Desde su llegada al poder en Afganistán, los talibanes se han esforzado para aportar estabilidad tras dos décadas de guerra.
Pero la violencia sigue presente con los frecuentes ataques de sus rivales de Estado Islámico, como el del martes contra un hospital de Kabul.
Al menos 19 personas, entre ellos un alto comandante talibán, fallecieron y otras 50 resultaron heridas en el ataque contra el hospital Sardar Mohammad Dawood Khan, el mayor hospital militar del país, reivindicado por la rama local del EI, Estado Islámico del Khorasan (EI-K).
Este grupo yihadista se ha responsabilizado también del atentado suicida contra el aeropuerto de Kabul en agosto, con más de cien víctimas, o los ataques en mezquitas chiitas de Kunduz (noreste) y Kandahar (sur), que causaron al menos 80 muertos.
¿Qué es el EI-K?
La organización nació oficialmente a finales de 2014 cuando juró lealtad a Abu Bakr al Bagdadi, jefe del efímero “califato” islámico en Irak y Siria.
“El grupo armado se ha convertido en pocos años en un conglomerado de antiguas organizaciones yihadistas, entre ellas uigures y uzbekos, o talibanes desertores”, explica Jean-Luc Marret, investigador de la Fundación para la Investigación Estratégica.
El EI-K pretende restablecer su propio califato en Asia Central, en una región histórica llamada “Khorasan”, a caballo entre Afganistán, Irán, Pakistán y Turkmenistán.
Según las Naciones Unidas, el EI-K tiene entre 500 y varios miles de combatientes en Afganistán, principalmente en el norte y el este del país, y dispone de células en la capital.
Desde 2020 lo dirige un misterioso Shahab al Muhajir, cuyo nombre sugiere un origen de la península árabe.
Sobre ese dirigente circulan muchas teorías, desde que podría ser un exmilitante de Al Qaida hasta que podría tratarse de un infiltrado en la red talibana Haqqani.
¿Cuál es la amenaza?
Hasta 2020, el EI-K era una organización que estaba en decadencia y cuyo estado mayor había sido diezmado por los ataques estadounidenses.
Pero la llegada del nuevo jefe “desembocó en un cambio radical para la organización, que pasó de ser una red fragmentada y debilitada a la temida falange que es hoy”, dice a la PAF Abdul Sayed, experto de los grupos para la plataforma especializada ExTrac.
Bajo su dirección, los combatientes clandestinos “hicieron hincapié en la guerra urbana y la violencia simbólica”.
En 2021, el EI-K reivindicó más de 220 ataques en Afganistán, varios de ellos tras el regreso de los talibanes al poder.
“Aunque los talibanes siguen siendo su objetivo principal, el EI-K elige principalmente objetivos fáciles como lugares de culto, instituciones educativas y hospitales”, para obtener un mayor impacto psicológico, explica a la AFP Abdul Sayed.
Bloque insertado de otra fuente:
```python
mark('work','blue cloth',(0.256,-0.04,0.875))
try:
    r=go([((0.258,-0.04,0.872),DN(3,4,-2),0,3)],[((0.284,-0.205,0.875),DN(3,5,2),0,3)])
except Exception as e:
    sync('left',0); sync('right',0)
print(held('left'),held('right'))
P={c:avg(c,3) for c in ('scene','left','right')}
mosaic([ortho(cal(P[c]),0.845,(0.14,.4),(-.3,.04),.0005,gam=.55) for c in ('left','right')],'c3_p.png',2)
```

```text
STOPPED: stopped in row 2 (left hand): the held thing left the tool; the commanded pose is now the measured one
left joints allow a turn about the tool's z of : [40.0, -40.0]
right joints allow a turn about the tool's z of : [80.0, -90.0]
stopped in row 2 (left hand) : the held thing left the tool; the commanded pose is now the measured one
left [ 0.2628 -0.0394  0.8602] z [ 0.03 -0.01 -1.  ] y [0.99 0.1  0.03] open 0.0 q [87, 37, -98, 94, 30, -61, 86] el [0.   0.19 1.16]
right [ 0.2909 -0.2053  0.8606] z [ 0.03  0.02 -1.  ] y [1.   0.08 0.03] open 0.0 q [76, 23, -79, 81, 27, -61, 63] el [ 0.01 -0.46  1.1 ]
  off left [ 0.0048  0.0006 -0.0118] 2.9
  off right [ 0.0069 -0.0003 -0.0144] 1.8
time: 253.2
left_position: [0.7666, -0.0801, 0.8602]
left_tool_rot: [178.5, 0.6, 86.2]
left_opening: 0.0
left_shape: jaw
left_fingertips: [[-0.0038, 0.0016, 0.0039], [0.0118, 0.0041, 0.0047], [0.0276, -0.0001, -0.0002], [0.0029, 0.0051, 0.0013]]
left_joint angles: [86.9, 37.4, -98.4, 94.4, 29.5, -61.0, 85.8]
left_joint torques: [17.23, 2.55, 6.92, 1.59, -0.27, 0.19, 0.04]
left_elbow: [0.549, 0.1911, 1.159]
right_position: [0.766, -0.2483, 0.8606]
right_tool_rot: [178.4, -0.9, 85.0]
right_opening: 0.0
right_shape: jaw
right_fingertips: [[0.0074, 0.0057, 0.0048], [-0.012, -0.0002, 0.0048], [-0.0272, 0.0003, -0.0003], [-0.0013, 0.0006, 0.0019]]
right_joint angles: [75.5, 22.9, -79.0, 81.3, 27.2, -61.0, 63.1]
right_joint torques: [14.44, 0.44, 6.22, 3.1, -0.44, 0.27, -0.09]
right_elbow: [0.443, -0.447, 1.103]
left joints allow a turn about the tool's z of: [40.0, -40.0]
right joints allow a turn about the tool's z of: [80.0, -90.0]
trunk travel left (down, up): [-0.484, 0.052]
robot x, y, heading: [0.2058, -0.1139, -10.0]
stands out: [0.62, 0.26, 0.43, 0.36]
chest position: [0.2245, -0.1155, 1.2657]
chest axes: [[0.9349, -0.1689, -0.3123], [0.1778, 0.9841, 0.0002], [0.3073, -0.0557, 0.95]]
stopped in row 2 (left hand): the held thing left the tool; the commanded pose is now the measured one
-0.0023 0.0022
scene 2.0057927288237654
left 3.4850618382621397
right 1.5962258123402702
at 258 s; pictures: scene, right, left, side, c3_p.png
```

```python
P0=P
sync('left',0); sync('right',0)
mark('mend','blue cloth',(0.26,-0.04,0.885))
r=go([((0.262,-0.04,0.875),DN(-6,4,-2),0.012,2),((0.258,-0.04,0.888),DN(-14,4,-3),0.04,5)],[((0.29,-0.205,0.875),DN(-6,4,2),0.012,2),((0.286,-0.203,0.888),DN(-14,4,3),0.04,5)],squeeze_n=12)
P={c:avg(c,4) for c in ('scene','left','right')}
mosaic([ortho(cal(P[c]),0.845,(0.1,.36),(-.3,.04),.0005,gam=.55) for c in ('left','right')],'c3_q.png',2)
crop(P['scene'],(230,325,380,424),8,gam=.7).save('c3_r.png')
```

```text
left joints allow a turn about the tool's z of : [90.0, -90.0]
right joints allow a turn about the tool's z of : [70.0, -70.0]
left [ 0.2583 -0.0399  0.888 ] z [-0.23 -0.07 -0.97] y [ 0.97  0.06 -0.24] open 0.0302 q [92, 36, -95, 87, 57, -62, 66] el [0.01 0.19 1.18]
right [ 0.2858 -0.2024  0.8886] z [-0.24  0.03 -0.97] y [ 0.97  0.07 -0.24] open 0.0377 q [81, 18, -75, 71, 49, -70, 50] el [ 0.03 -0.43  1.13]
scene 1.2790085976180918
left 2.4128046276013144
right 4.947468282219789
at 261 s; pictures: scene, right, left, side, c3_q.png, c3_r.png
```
En el centro de la ideología del EI-K, que se presenta como el único garante de una visión consumada del islam, hay un enfoque genocida de las minorías chiitas, consideradas “heréticas”, en particular de los hazaras.
Rivalidad y estabilidad
Los talibanes y EI-K son sunitas y por momentos combatieron juntos, pero actualmente sus estrategias son opuestas. Los talibanes se ciñen al territorio de Afganistán, mientras que el EI-K busca internacionalizar la guerra santa.
Sin embargo, existe cierta “porosidad” entre algunos talibanes y el EI-K, en particular en algunas localidades remotas, dice Sayed.
Tanto en su propaganda como en sus intentos de reclutar integrantes, los dos grupos compiten directamente.
Barbara Kelemen, analista del grupo de estudios Dragonfly, asegura que la llegada al poder de los talibanes la ha aprovechado el EI-K para captar “miembros descontentos de los talibanes y que los perciben como demasiado moderados”.
Desde el 15 de agosto, los talibanes insisten en que pusieron fin a la guerra y restablecieron la estabilidad. Pero los repetidos golpes del EI-K ponen en duda este discurso.
Y sin apoyo extranjero, los talibanes tienen medios limitados de inteligencia y contraterrorismo.
A largo plazo, “tendrán que apoyarse en la red Haqqani, en Al Qaida y otros actores armados para los efectivos, la experiencia de combate y el apoyo logístico”, asegura el think-tank estadounidense Soufan Group.